Sunday, January 6, 2008

Reclaiming Your Sexual Self

Reclaiming Your Sexual Self has been sitting on my bookshelf for years now.  Like so many of the books I've purchased, I never read it.  I was collecting the tools necessary to deal with the problem, but never using them.  Reading about "how you can bring desire back into your life" is an admission that desire is lacking.  Although it's obvious that it is lacking, it's so hard to say it out loud.  Taking action is a scary thing.  Looking yourself in the mirror and saying "I have a problem, I want to fix it" is so very, very difficult.  This is true regardless of the problem.

I picked it up last night.  I couldn't deal with For Yourself - I don't have a handheld mirror, for one thing, and anyway I'm supposed to be answering some questions at this point.  The questions are difficult, and it had been a long day.  I'm committed to this thing, though, so I wanted to do something.  

I'm glad I picked it up, because it is fantastic.  I'm into chapter four now, and have even had the highlighter out.  Her description of what this is like really struck a chord for me.  

"Feeling asexual in a sexual world is a difficult and alienating experience.  It's like living in a foreign country and not speaking the language or being the only one not getting the joke.  Most people don't understand how upsetting it is to lack sexual passion for someone you love."  

It is alienating.  It is upsetting and difficult.  

The thing I like most about the book, though, is that it's not a pity party.  The tone is brisk and upbeat, encouraging.  She seems to say, "We've established that this is difficult, now let's move on."

There is a strong emphasis on finding balance.  Sexual desire does not exist in a vacuum - there is no bubble around a person's sexuality that separates it from the rest of their life.  My therapist also emphasized finding balance, especially in the mind-body connection.  The focus was on learning to listen to my body and accurately interpret what it was saying.

I am a very tense person, so much so that I once pulled a muscle in my jaw because I tensed up in anticipation of a needle.  Since adolescence I've had a tendency towards depression and self-destructive behaviour.  

I am also not very balanced, literally or figuratively.  Poor hand-eye coordination, lack of proprioception, weak immune system, almost constant pain (migraines, back/neck/shoulder pain, hip pain), lack of flexibility... These are all things I've lived with throughout my life, and are probably contributors to my lack of a healthy sexuality.
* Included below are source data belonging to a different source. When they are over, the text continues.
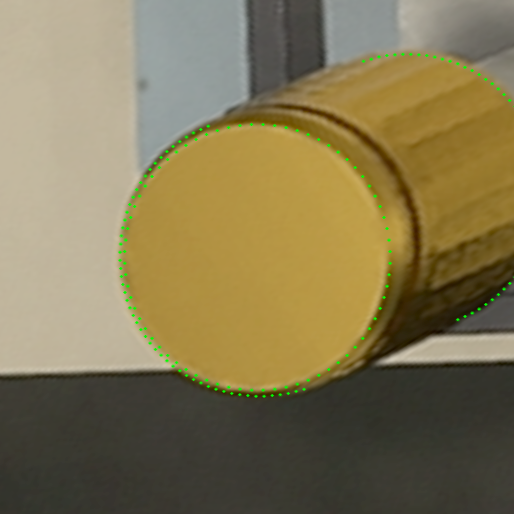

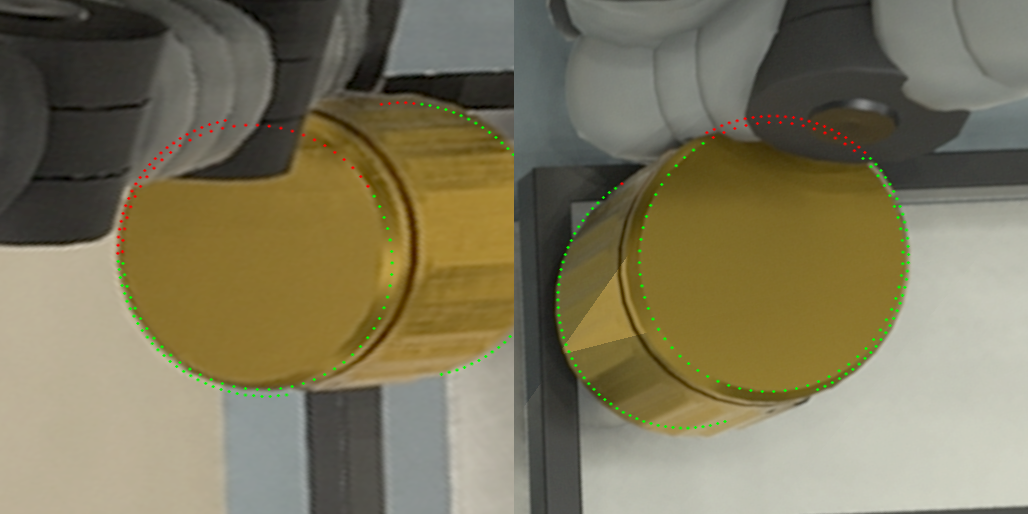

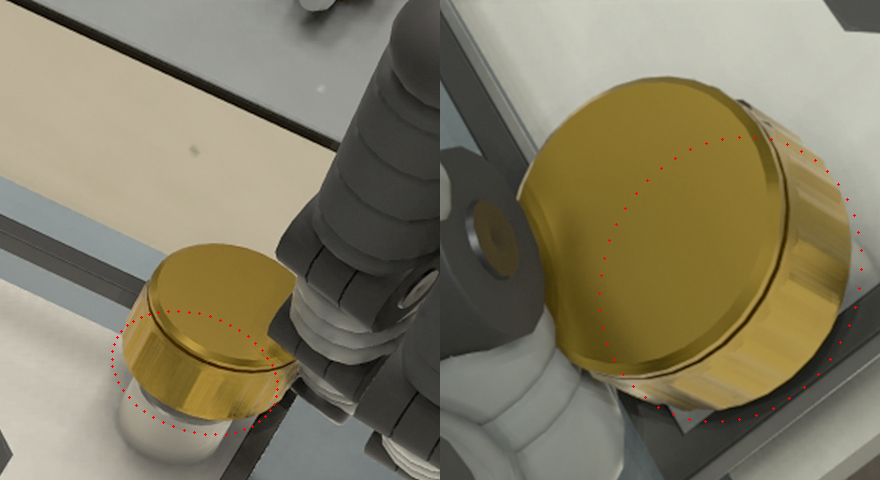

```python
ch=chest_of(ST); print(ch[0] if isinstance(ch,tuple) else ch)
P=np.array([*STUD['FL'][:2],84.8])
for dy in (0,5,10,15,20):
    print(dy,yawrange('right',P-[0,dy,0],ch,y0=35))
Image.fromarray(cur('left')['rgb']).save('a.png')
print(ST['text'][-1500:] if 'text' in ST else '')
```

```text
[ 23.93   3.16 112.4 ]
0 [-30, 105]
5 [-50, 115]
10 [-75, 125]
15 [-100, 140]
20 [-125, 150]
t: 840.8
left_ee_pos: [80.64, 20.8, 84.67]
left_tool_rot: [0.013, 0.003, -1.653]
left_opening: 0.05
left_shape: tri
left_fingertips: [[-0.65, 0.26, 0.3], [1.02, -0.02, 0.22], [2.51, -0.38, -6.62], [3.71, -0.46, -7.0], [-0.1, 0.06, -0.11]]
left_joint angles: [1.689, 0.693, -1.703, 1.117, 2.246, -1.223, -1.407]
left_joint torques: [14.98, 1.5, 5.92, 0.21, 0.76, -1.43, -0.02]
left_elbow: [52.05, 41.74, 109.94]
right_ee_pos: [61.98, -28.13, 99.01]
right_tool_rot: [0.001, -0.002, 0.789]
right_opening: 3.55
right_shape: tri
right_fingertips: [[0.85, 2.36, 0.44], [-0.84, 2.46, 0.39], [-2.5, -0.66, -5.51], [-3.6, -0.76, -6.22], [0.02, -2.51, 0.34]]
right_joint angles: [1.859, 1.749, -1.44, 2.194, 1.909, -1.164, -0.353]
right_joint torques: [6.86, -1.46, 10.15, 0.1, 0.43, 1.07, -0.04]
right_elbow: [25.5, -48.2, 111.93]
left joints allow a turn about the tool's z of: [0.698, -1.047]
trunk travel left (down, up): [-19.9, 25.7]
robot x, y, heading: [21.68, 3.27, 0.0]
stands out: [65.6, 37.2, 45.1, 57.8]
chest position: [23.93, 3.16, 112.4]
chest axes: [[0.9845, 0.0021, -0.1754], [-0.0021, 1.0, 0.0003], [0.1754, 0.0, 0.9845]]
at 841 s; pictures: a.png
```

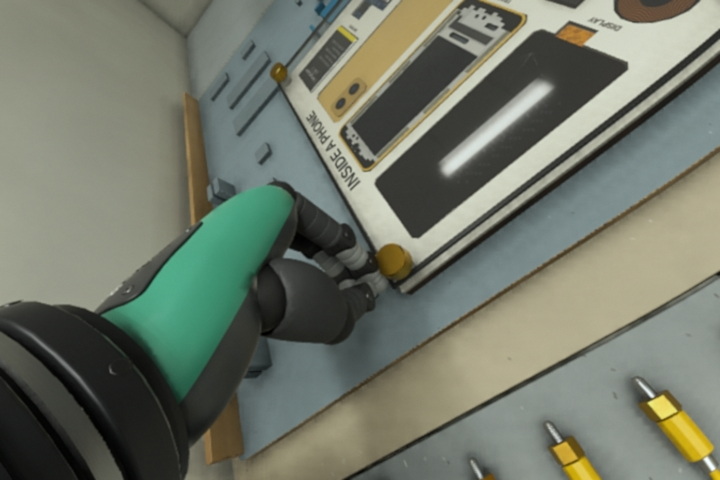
In chapter three of the book there is a quiz to help determine the possible source of the problem.  25 true or false questions.  My results:

- Control and Power, 3/7
- Intimacy, 3/8
- Sexual Self-Esteem, 3/7
- Stress, 2/6
- Unresolved Anger, 5/8
- Sexual Dysfunction, 6/6
- Trauma, 2/3
- Abuse, 0/1

As I was scoring myself, I had an interesting response.  At Stress, when I again scored less than half, my stomach knotted up and I almost stopped.  I had the intense and overwhelming feeling that I was just being ridiculous.  Obviously there is nothing wrong with me.  It's all in my head, as so many people have told me.  The numbers don't lie, and there's nothing there to indicate that there's a real problem.  I clearly do not really want to "fix" this, because there's nothing wrong.  I'm just frigid and I'll always be that way.

I'm glad I didn't stop, and I thought it was worth noting the response.  Negative self-talk is an extremely powerful force, the constant barrage of "you're so stupid, you're so ugly, you're so worthless" will undermine any attempt to heal.  I don't know what I would have done if all the results had come back indicating mild problems in a variety of areas but nothing definite.  I would like to think that I've become strong enough to look at it and say "there is a problem, and I am going to fix it."  But I'm not sure.  

It's hard to trust yourself when you feel constantly betrayed.  I feel like my body is a traitor, always working against me.  

The oppositional reflex is what keeps you upright when someone bumps against you.  It's what happens in tug-of-war.  It keeps you in balance, but it's a very tense, fragile balance.  There's no stability, and it is by nature reactive.  There is a very combative, oppositional relationship between my body and mind.  My mind says "I will beat you into submission" and my body says "fuck off."  Nobody wins.

1 comment:

Therapeutic Ramblings said...

Interesting blog! Your therapist is right about the mind-body connection. I look forward to reading your blog in the future!